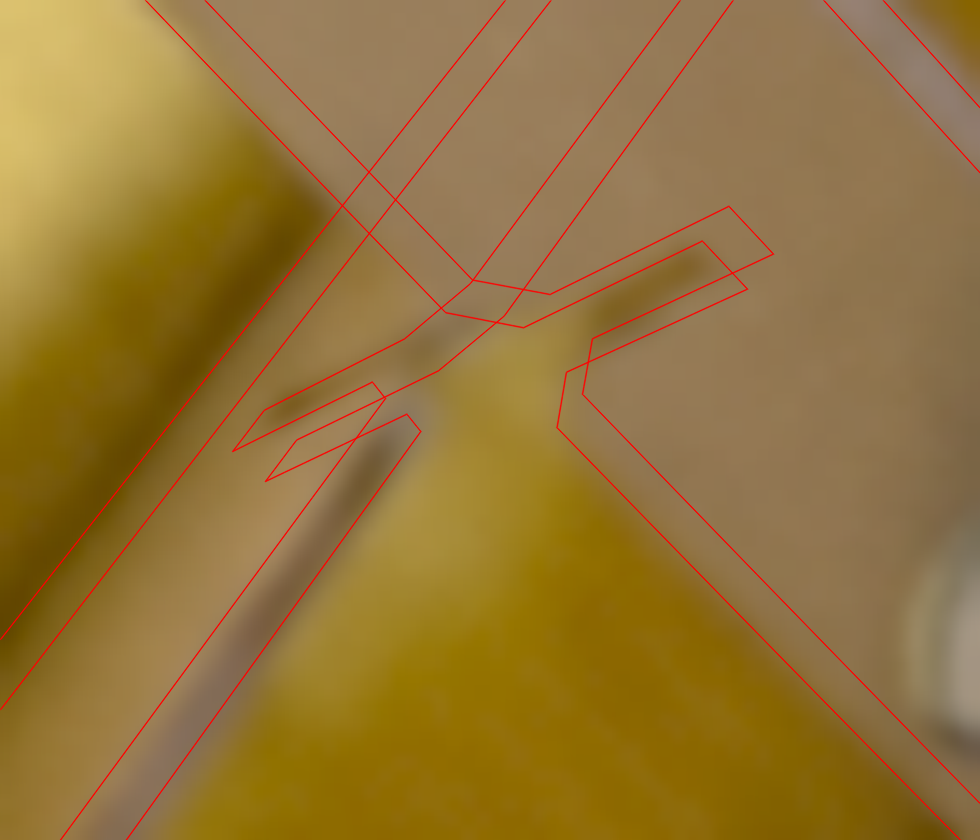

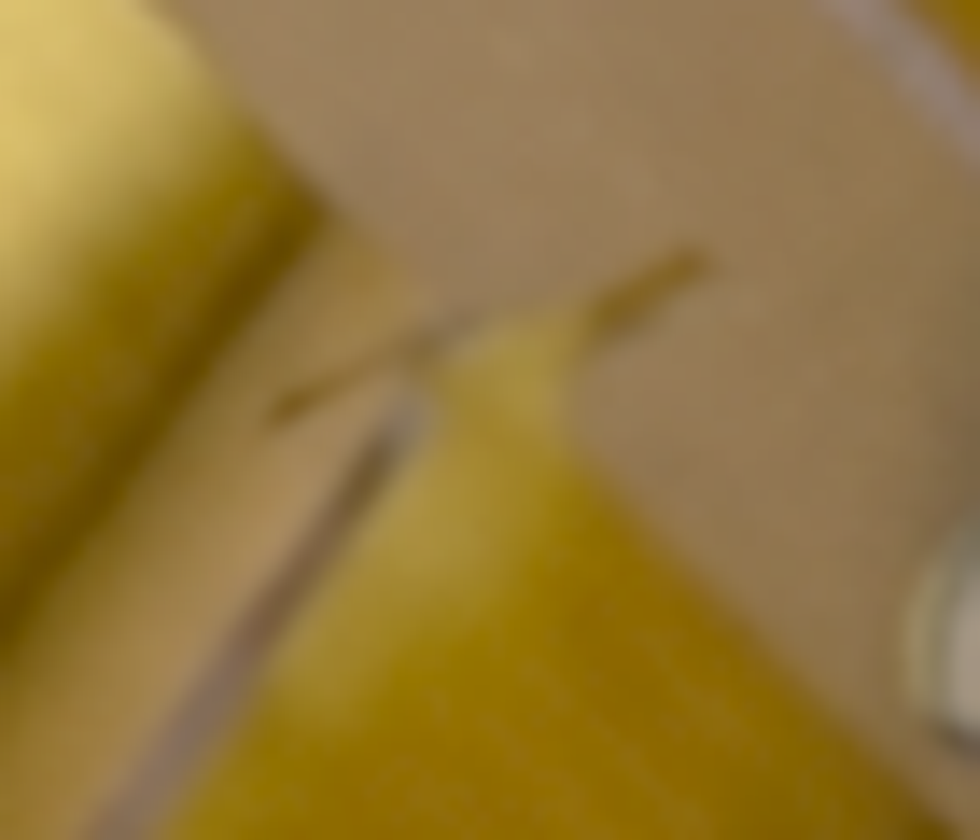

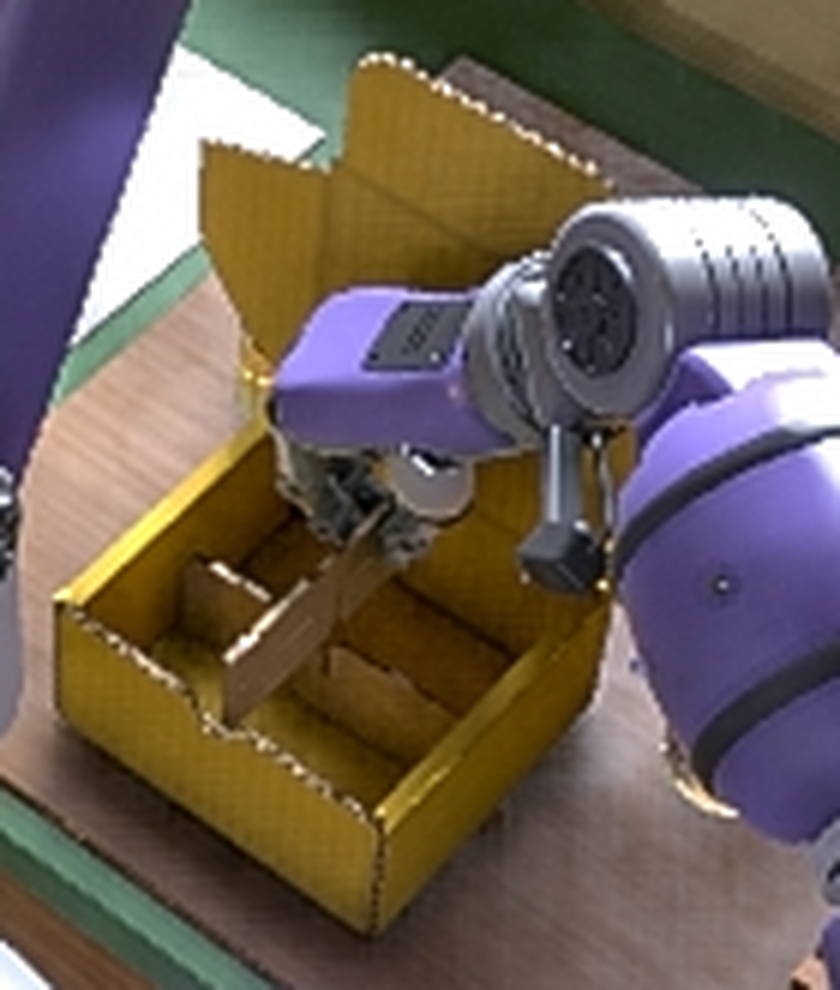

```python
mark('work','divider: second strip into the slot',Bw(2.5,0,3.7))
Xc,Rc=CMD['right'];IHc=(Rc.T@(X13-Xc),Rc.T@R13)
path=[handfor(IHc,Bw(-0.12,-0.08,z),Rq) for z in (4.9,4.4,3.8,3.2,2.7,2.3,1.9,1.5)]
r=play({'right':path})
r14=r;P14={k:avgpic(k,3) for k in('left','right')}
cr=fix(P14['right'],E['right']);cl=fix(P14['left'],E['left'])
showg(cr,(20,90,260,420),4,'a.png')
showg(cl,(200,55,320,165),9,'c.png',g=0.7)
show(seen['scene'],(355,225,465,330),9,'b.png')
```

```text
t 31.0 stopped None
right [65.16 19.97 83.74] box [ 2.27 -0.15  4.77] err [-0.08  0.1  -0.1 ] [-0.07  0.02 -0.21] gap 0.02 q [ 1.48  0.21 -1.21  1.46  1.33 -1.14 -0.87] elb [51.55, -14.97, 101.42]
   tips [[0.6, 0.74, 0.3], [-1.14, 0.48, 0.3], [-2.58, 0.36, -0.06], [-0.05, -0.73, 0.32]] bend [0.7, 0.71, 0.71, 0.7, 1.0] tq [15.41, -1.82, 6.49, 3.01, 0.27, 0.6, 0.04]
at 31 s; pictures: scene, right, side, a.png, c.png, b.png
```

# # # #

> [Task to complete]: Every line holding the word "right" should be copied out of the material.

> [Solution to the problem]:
Xc,Rc=CMD['right'];IHc=(Rc.T@(X13-Xc),Rc.T@R13)
r=play({'right':path})
r14=r;P14={k:avgpic(k,3) for k in('left','right')}
cr=fix(P14['right'],E['right']);cl=fix(P14['left'],E['left'])
right [65.16 19.97 83.74] box [ 2.27 -0.15  4.77] err [-0.08  0.1  -0.1 ] [-0.07  0.02 -0.21] gap 0.02 q [ 1.48  0.21 -1.21  1.46  1.33 -1.14 -0.87] elb [51.55, -14.97, 101.42]
at 31 s; pictures: scene, right, side, a.png, c.png, b.png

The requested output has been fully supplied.